La evidencia de Levitt sugiere lo contrario en el contexto estadounidense. Sus modelos econométricos muestran una drástica caída en la propensión a cometer delitos entre los delincuentes cuando pasan a ser adultos y reciben penas más altas que si son procesados como jóvenes, cuando son más bajas. Levitt demuestra que ese cambio en la conducta responde a la severidad en las penas contra los adultos. Estima que las tasas de criminalidad violenta pueden bajar un 25% entre quienes cumplen su primer año de mayoridad y son procesados como adultos en comparación con quienes son sometidos a las cortes juveniles (“Juvenile Crime and Punishment”, The Journal of Political Economy , 1998).
Junto al efecto disuasivo de las penas que sugieren las investigaciones de Levitt, también hay en sus estudios muestras sólidas de que el encarcelamiento de personas contribuye a bajar la delincuencia: un prisionero adicional reduce aproximadamente 15 crímenes por año.

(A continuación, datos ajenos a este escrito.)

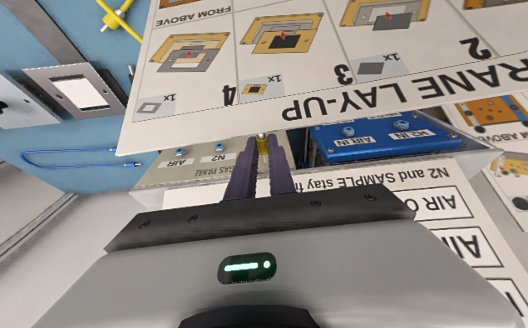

Sus estimaciones sugieren, además, que los costos marginales del encarcelamiento en Estados Unidos son iguales o menores que los beneficios sociales derivados de la reducción de los actos criminales.
De ninguna forma propongo un mayor encarcelamiento ni penas más altas; tampoco que las investigaciones citadas son infalibles. Sí propongo que los abogados preocupados por la administración de justicia y la política criminal procuren someter sus hipótesis, de una vez por todas y contra la tradición de las escuelas de leyes, a lo medible, cuantificable y examinable. Las divagaciones doctrinarias jurídicas tienden a producir política pública de muy mala calidad.